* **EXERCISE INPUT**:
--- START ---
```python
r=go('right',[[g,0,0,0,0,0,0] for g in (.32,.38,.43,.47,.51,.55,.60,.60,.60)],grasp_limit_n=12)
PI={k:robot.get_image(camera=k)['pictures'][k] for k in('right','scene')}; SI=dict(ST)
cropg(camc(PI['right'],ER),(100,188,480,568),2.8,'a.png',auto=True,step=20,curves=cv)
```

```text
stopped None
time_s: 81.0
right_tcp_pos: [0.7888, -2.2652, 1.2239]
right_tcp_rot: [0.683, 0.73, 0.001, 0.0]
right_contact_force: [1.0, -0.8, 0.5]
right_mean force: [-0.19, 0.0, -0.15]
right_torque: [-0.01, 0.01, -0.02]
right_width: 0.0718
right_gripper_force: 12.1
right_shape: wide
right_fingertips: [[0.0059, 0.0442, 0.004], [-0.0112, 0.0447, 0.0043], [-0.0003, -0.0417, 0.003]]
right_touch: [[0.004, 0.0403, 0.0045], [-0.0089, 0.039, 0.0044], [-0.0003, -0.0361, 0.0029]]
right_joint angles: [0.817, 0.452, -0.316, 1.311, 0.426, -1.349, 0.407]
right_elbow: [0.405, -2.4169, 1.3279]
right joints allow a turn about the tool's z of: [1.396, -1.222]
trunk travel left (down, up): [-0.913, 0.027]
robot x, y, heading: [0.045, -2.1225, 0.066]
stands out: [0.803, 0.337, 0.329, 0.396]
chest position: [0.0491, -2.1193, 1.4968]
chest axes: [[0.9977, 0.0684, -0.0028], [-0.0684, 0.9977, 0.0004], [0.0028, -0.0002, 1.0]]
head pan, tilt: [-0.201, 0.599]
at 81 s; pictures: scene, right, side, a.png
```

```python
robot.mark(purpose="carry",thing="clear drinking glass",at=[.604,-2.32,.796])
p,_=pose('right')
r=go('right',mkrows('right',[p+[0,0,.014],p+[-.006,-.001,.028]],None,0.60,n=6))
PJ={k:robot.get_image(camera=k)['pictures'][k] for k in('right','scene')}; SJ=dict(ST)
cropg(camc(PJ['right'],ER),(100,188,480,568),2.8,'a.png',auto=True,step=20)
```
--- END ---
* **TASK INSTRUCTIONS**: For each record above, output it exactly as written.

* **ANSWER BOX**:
```python
r=go('right',[[g,0,0,0,0,0,0] for g in (.32,.38,.43,.47,.51,.55,.60,.60,.60)],grasp_limit_n=12)
PI={k:robot.get_image(camera=k)['pictures'][k] for k in('right','scene')}; SI=dict(ST)
cropg(camc(PI['right'],ER),(100,188,480,568),2.8,'a.png',auto=True,step=20,curves=cv)
```

```text
stopped None
time_s: 81.0
right_tcp_pos: [0.7888, -2.2652, 1.2239]
right_tcp_rot: [0.683, 0.73, 0.001, 0.0]
right_contact_force: [1.0, -0.8, 0.5]
right_mean force: [-0.19, 0.0, -0.15]
right_torque: [-0.01, 0.01, -0.02]
right_width: 0.0718
right_gripper_force: 12.1
right_shape: wide
right_fingertips: [[0.0059, 0.0442, 0.004], [-0.0112, 0.0447, 0.0043], [-0.0003, -0.0417, 0.003]]
right_touch: [[0.004, 0.0403, 0.0045], [-0.0089, 0.039, 0.0044], [-0.0003, -0.0361, 0.0029]]
right_joint angles: [0.817, 0.452, -0.316, 1.311, 0.426, -1.349, 0.407]
right_elbow: [0.405, -2.4169, 1.3279]
right joints allow a turn about the tool's z of: [1.396, -1.222]
trunk travel left (down, up): [-0.913, 0.027]
robot x, y, heading: [0.045, -2.1225, 0.066]
stands out: [0.803, 0.337, 0.329, 0.396]
chest position: [0.0491, -2.1193, 1.4968]
chest axes: [[0.9977, 0.0684, -0.0028], [-0.0684, 0.9977, 0.0004], [0.0028, -0.0002, 1.0]]
head pan, tilt: [-0.201, 0.599]
at 81 s; pictures: scene, right, side, a.png
```

```python
robot.mark(purpose="carry",thing="clear drinking glass",at=[.604,-2.32,.796])
p,_=pose('right')
r=go('right',mkrows('right',[p+[0,0,.014],p+[-.006,-.001,.028]],None,0.60,n=6))
PJ={k:robot.get_image(camera=k)['pictures'][k] for k in('right','scene')}; SJ=dict(ST)
cropg(camc(PJ['right'],ER),(100,188,480,568),2.8,'a.png',auto=True,step=20)
```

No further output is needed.